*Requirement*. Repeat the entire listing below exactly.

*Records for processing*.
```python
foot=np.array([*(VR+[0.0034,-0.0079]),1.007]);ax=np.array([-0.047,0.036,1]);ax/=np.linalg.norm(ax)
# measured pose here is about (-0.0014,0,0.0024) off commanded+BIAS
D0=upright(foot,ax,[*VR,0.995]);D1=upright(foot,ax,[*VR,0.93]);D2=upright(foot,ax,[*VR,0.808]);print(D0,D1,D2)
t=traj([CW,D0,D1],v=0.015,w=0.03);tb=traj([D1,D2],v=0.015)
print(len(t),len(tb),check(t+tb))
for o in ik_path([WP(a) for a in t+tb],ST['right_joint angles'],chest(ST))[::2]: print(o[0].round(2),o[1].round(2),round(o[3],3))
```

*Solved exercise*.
```python
foot=np.array([*(VR+[0.0034,-0.0079]),1.007]);ax=np.array([-0.047,0.036,1]);ax/=np.linalg.norm(ax)
# measured pose here is about (-0.0014,0,0.0024) off commanded+BIAS
D0=upright(foot,ax,[*VR,0.995]);D1=upright(foot,ax,[*VR,0.93]);D2=upright(foot,ax,[*VR,0.808]);print(D0,D1,D2)
t=traj([CW,D0,D1],v=0.015,w=0.03);tb=traj([D1,D2],v=0.015)
print(len(t),len(tb),check(t+tb))
for o in ik_path([WP(a) for a in t+tb],ST['right_joint angles'],chest(ST))[::2]: print(o[0].round(2),o[1].round(2),round(o[3],3))
```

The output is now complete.